“I have to go to work,” Frances mumbled.

“You do?”

“Yes, I have a before-the-office appointment with one of my customers.”

“I’d like a before-the-office appointment,” I joked, but I really only wanted to see Frances every day…

“You’re seeing me right now,” Frances whispered into my chest, nuzzling closer.

“It’s never enough.”

There were a lot of bold statements like this between us, but no declarations of love or where this was going. Maybe that was on me. I didn’t know.

“Later? I’m going to run with Rachel. She wants to give me the 411. After, dinner? Maybe I’ll cook?”

I couldn’t help the laugh escaping me as Frances rambled.

“What?” she asked, pretending to glare at me. It was all show. Tough, kickboxing Frances couldn’t hurt anyone if she tried—except for the time she hit me.

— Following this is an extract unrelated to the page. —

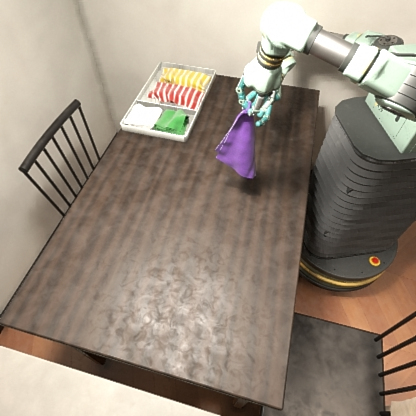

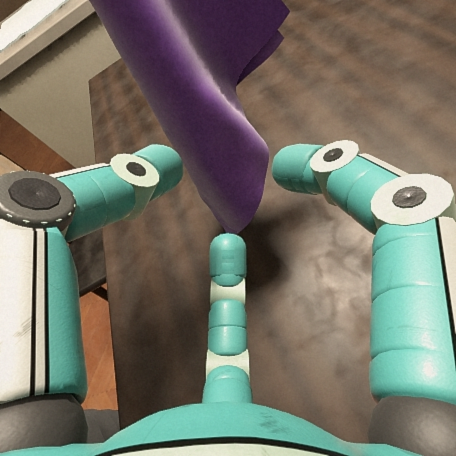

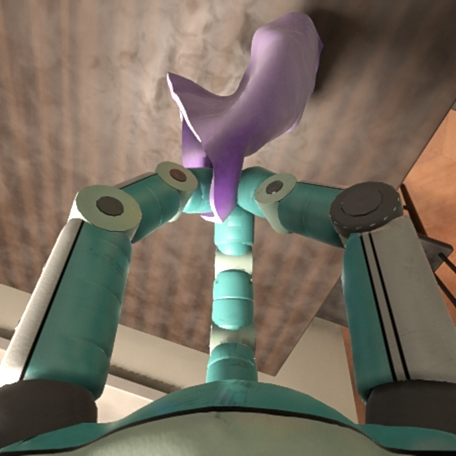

“I love when you talk dirty, like cooking for me…and I’m glad you have that…with Rachel.” I truly was, knowing Frances didn’t have many people. I didn’t say as much because I wouldn’t dare hurt her feelings.

I’d loved meeting Rachel for drinks in October. We’d gone to a pumpkin espresso martini tasting that was horrible and ended back here at my place for a better round of drinks. Rachel had teased me, asking if I had Manischewitz, and we all laughed. Yet I hadn’t suggested we meet my buddies yet, but I guessed it would happen eventually. Maybe I needed to push the agenda…

That was where my thoughts were as Frances scooted away, and I realized what a fixture she’d become at my apartment and how much I liked it. She started to head toward the back bedroom to get ready, and while I could tell she was in work mode, I thought about when I should tell her that I love her.

“She’s silly in love. I mean, gaga for this guy in a way she never was for her husband,” Frances told me much later that night.

We were in her bed, after she’d cooked us this amazing pasta alla Norma. She was lying on her side, running figure eights on my bare chest.

“Did you like her husband?” I asked, not sure whether exes were a good topic. Frances knew I didn’t have anyone serious to speak of due to my own restrictions, but we hadn’t spoken about her ex since that night during the summer.

“He was fine. Just fine, you know? Not anything great or bad…”

I felt myself nodding. “Why did she marry him, then?”

“I think because everyone was doing it. She felt pressure. It was okay because they just went their separate ways when it was over, split their money, and moved on.”

“No kids, right?” Immediately, I wanted to punch myself for asking.

“No,” Frances answered and looked up at me, running a hand down my cheek. “It’s okay to talk about kids around me. I’m not permanently broken or scarred, other than my honey pot still left over…”

She glanced down at her belly, which I’d caught her doing upon occasion, and this was an area I was ill equipped to handle. I didn’t sense she was fishing for compliments like most women when they said they were “fat.”

“Hey, your body was trying to do something miraculous. It just didn’t work out that time…”

Damn, watching Frances’s face, I knew I messed up.

“Any time. I’m thirty-eight, and I don’t think these things get easier with age. So that was my time.”

“I’m sorry…I’m not saying the right thing.” My palm ran over the area on her lower abdomen she called her honey pot. “I like every inch of you. And this, which isn’t there, is beautiful. You’re beautiful, inside and out, and every part of your story that brought you to me…”

She rested her forehead on my shoulder and spoke softly. “I don’t know where this is going, and I promise you I’m not looking for you to say anything, but I want you to know that I may not be able to have kids. Not maybe, but likely definitely.”

She kissed me, and I kissed her back, trying to convey how I felt with my actions since I couldn’t seem to sort out the words.

It was some kind of cruel joke that at forty-seven I still couldn’t come up with the right way to tell someone I loved them.

Despite not knowing what we were doing with one another, what either of our intentions were, or where this was going, Thanksgiving was one of the best. Simply perfect.